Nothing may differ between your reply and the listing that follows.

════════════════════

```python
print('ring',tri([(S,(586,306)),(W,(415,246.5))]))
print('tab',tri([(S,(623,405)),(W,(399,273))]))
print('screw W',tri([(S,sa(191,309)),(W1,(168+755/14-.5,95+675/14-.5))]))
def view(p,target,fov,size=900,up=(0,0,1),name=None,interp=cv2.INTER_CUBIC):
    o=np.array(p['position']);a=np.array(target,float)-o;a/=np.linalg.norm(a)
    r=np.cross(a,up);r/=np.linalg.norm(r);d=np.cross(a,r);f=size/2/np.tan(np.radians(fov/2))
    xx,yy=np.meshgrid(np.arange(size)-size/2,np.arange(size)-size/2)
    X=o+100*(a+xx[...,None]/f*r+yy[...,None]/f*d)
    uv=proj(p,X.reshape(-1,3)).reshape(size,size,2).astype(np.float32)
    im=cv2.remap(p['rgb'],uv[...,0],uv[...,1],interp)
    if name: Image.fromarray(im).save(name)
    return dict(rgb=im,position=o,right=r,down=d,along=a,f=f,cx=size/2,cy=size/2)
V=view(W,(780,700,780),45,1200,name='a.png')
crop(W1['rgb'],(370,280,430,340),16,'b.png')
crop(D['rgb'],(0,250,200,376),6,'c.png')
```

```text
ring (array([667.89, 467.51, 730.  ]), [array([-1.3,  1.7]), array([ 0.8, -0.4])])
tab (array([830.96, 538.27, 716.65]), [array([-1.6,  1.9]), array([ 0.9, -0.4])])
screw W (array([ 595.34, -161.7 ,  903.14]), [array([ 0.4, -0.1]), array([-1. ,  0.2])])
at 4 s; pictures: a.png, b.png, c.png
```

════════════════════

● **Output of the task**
```python
print('ring',tri([(S,(586,306)),(W,(415,246.5))]))
print('tab',tri([(S,(623,405)),(W,(399,273))]))
print('screw W',tri([(S,sa(191,309)),(W1,(168+755/14-.5,95+675/14-.5))]))
def view(p,target,fov,size=900,up=(0,0,1),name=None,interp=cv2.INTER_CUBIC):
    o=np.array(p['position']);a=np.array(target,float)-o;a/=np.linalg.norm(a)
    r=np.cross(a,up);r/=np.linalg.norm(r);d=np.cross(a,r);f=size/2/np.tan(np.radians(fov/2))
    xx,yy=np.meshgrid(np.arange(size)-size/2,np.arange(size)-size/2)
    X=o+100*(a+xx[...,None]/f*r+yy[...,None]/f*d)
    uv=proj(p,X.reshape(-1,3)).reshape(size,size,2).astype(np.float32)
    im=cv2.remap(p['rgb'],uv[...,0],uv[...,1],interp)
    if name: Image.fromarray(im).save(name)
    return dict(rgb=im,position=o,right=r,down=d,along=a,f=f,cx=size/2,cy=size/2)
V=view(W,(780,700,780),45,1200,name='a.png')
crop(W1['rgb'],(370,280,430,340),16,'b.png')
crop(D['rgb'],(0,250,200,376),6,'c.png')
```

```text
ring (array([667.89, 467.51, 730.  ]), [array([-1.3,  1.7]), array([ 0.8, -0.4])])
tab (array([830.96, 538.27, 716.65]), [array([-1.6,  1.9]), array([ 0.9, -0.4])])
screw W (array([ 595.34, -161.7 ,  903.14]), [array([ 0.4, -0.1]), array([-1. ,  0.2])])
at 4 s; pictures: a.png, b.png, c.png
```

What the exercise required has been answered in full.